At the end of all of this, I am looking for a way to elevate the installation without a prompt for a user to present administrative credentials for a true silent installation.


Comments:
  • Logged in as an admin does the install work silently using psexec -s switch (running as system) ? Also can you attach a failed install log from the HP CAE deployment? - wynnem 8 years ago
    • If I am logged in the computer as an Admin, and running psexec as the system account, the install works passing the admin account credentials with a -h (elevated) switch. I have not tried the -s. When calling psexec through the managed installation, the service is blocked, even though elevated prompts have been passed. I will try the -s switch though and see what happens. - Ninjawannabe 8 years ago
  • Extract the certificate, push the certificate per GPO out. Then create a driver package extracting the required files from the vendor install and then create an MST for the vendor MSI. That should then be able to run silently... - Pressanykey 8 years ago
    • Good Morning Pressanykey, I actually tried something similar. Our IT department does not manage Trusted Publishers within our environment. I ran the installation by hand on a machine as a local administrator. The installation completed successfully. I extracted the Vendor certificate. It is signed by VeriSign and looks correct. It expires in December. I then copied out the driver files 1 inf, 2 sys files and the cat file.

      I installed the cert to the root CA as well as the local Machine trusted Publishers. *Note: in the past, extracting the cert and pushing to localstore was all that was necessary for this package installation.

      I also repackaged the driver using a selfsigned certificate. then used dpinst to install the driver. This was successful. When I went to edit the vendor MSI to suppress the virtual adapter driver installation, I found I could suppress the files, but could not find the custom action to suppress the actual installation. So, when the software installed, is still failed the driver installation check and removed the entire package.

      My last test was to see exactly what was happening with the driver installation through the system account, but be able to monitor the install. I took all of the silent switches out and pushed the application to install through HP CAE (Radia). When the installation got to the virtual Adapter driver installation, I was kicked out of the user account back to the logon screen. When I logged back in, the driver had removed itself. When pushed through SCCM, I was presented with a prompt "Windows can't verify the publisher of this driver software".

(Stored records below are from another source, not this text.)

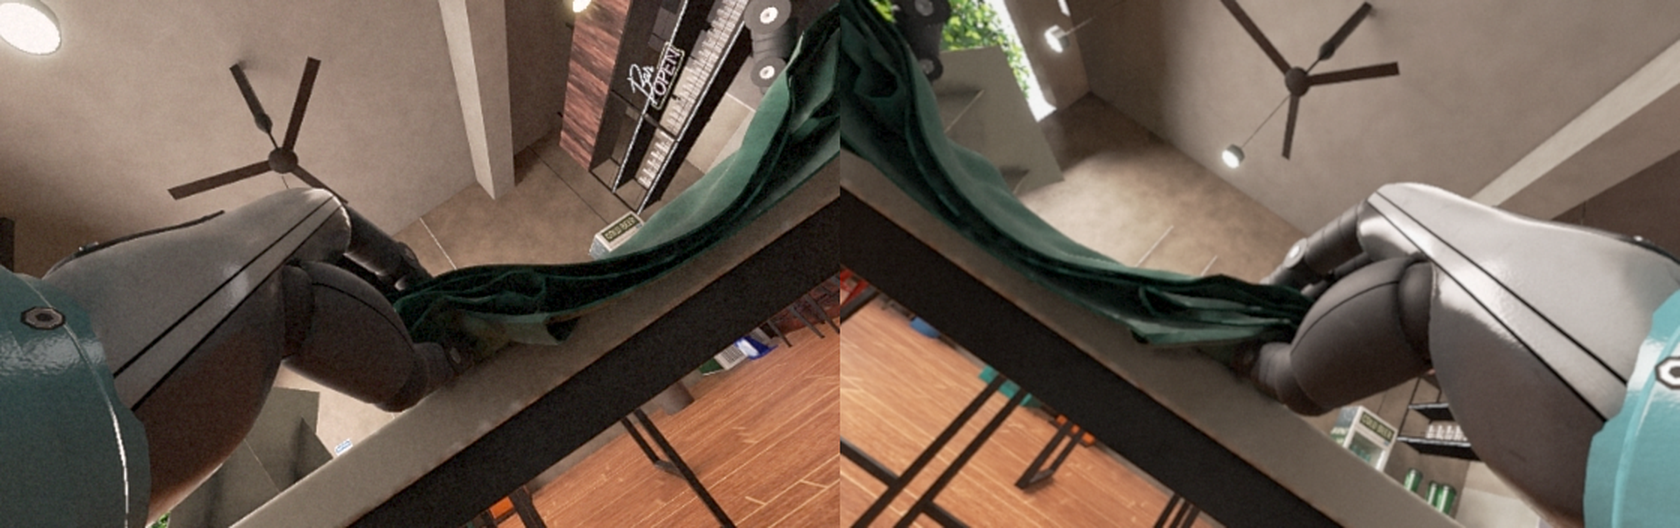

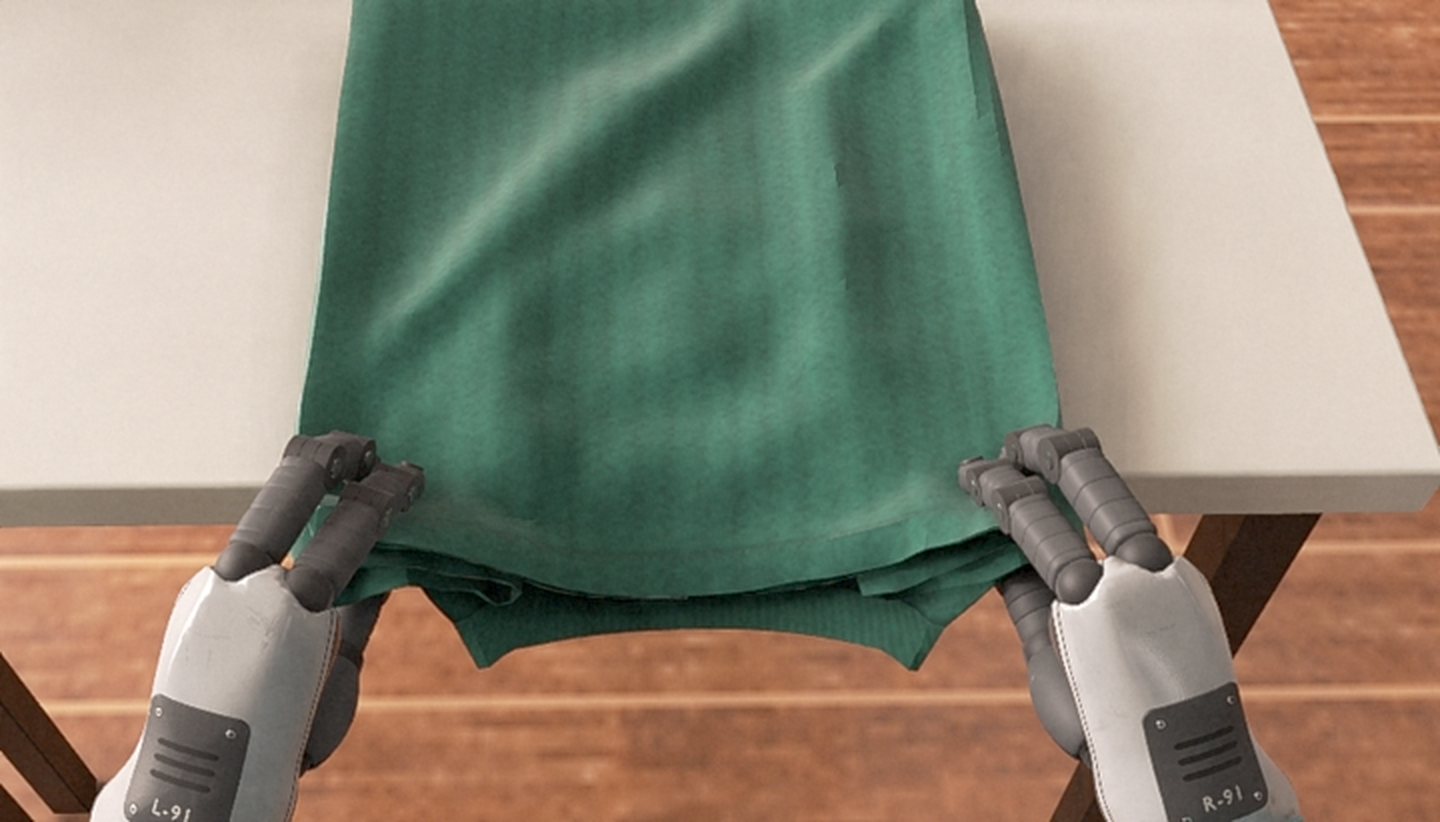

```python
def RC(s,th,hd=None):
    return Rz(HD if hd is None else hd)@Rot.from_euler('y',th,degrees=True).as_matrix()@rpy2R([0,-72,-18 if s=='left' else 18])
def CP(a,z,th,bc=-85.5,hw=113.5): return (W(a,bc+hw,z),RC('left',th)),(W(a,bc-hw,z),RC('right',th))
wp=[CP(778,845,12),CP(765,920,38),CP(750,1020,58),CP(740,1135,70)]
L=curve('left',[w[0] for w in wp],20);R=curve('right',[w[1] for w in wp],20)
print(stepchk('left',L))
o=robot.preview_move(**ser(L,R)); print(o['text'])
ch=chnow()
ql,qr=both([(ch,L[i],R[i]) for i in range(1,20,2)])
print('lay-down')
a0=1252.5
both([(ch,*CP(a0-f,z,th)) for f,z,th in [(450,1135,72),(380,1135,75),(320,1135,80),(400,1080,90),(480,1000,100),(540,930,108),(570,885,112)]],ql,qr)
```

      At this point, I have been escalated through the vendor to one of their engineers. Hopefully they an assist with finding out why the installation fails when installing silently. - Ninjawannabe 8 years ago
      • Hi,
        you should not need to re-sign the driver. It should already be signed. You only need the inf and cat files, plus the files listed in the inf file. Put these down on the system in a directory, and install from there, either using dpinst or the msi pendent. - Pressanykey 8 years ago
      • I have tried to do this; however, the MSI has instructions built within that I cannot suppress. The msi will still try to install this driver, even though it is already installed. Because the MSI cannot install the driver, the entire package fails and removes itself. Apparently, according to the vendor looking through the install failure log, the issue is that the Vendor Cert fails to add to the certstore. - Ninjawannabe 8 years ago
      • This is now resolved. I ran a snapshot installation to bypass the driver and certificate install. This is now working. - Ninjawannabe 8 years ago
Posted by: Ninjawannabe 8 years ago
White Belt
0

Top Answer

This is now resolved. I ran a snapshot installation to bypass the driver and certificate install. This is now working.
Posted by: Pressanykey 8 years ago
Red Belt
0
Hi Ninjawannabe,
capturing an MSI is not a good thing to do, unless you *really* know what you are doing. If you have not removed all of the Darwin descriptors, then you are in big trouble.
Regarding the actions that you state the original vendor MSI is doing (i.e. trying to install the river any way) this could be removed using a transform, as I suspect that the vendor is using a custom action to install the drivers (probably DPInst).